In this course, words have extremely precise meanings. You cannot prove a function is "continuous" if you cannot write down the exact epsilon-delta definition.
MIT’s 18.090 Introduction to Mathematical Reasoning is more than a prerequisite — it is a cognitive rite of passage. By systematically teaching the grammar of mathematical arguments, the course empowers students to engage with advanced mathematics not as a collection of procedures, but as a living discipline of discovery and justification. For any undergraduate considering a major in mathematics, physics, computer science, or engineering, 18.090 provides the logical compass needed to navigate rigorous theoretical work.
As one MIT course evaluation comment read: “Before 18.090, I could solve for x. After 18.090, I could prove why x must exist.”

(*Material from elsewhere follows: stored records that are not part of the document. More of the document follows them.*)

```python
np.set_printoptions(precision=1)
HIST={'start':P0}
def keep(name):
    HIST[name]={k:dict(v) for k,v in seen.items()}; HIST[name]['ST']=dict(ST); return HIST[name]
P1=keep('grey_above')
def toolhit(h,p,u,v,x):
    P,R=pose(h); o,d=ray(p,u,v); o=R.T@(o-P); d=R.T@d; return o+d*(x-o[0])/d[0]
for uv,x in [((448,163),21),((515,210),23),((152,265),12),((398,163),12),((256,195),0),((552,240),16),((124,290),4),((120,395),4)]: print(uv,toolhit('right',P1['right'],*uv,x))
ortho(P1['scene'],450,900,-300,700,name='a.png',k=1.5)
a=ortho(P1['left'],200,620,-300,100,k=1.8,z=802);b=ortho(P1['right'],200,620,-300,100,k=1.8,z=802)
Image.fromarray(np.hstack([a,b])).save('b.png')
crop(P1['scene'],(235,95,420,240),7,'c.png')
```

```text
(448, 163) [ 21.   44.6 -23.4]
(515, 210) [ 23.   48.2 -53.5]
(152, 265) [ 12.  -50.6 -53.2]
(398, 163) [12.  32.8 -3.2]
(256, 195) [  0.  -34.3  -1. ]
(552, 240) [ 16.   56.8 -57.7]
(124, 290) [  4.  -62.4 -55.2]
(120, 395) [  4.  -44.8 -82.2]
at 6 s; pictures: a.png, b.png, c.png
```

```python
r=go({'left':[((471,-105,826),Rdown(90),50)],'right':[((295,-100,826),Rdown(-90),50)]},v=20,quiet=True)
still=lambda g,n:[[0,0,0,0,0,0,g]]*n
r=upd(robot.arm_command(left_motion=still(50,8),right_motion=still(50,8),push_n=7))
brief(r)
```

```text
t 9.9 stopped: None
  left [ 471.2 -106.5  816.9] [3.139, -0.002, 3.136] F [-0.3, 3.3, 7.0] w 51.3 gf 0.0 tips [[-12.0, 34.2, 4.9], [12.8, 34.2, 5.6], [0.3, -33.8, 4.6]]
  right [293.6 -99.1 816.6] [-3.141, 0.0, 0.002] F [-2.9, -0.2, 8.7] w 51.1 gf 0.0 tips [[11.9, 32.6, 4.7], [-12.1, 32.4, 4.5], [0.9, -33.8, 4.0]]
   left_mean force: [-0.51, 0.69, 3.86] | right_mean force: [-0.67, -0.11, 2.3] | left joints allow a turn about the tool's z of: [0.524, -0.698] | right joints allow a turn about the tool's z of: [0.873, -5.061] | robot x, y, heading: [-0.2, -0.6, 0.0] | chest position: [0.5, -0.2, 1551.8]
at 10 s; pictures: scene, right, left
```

Not everyone at MIT takes 18.090. Some arrive with AP credit in BC Calculus and a strong background in math competitions (IMO, USAMO). For those students, 18.090 might be redundant. However, for the following archetypes, 18.090 is non-negotiable: 18.090 introduction to mathematical reasoning mit
The "A in Calculus, F in Proofs" Student: You can compute derivatives in your sleep, but when asked, "Prove that if n is odd, then n² is odd," you freeze. Take 18.090.
The Physics Refugee: Physics uses math as a tool. You are comfortable with hand-waving and infinitesimals. Mathematics demands absolute precision. 18.090 will rewire your brain.
The Future Computer Scientist: Algorithms, complexity theory (P vs. NP), and program correctness all rely on induction and logic. 18.090 is a secret weapon for technical interviews at quant funds or FAANG. In this course, words have extremely precise meanings
The Math Minor: You don't need to become a pure mathematician, but you want to understand math from the inside. This is the most efficient way to gain that intuition.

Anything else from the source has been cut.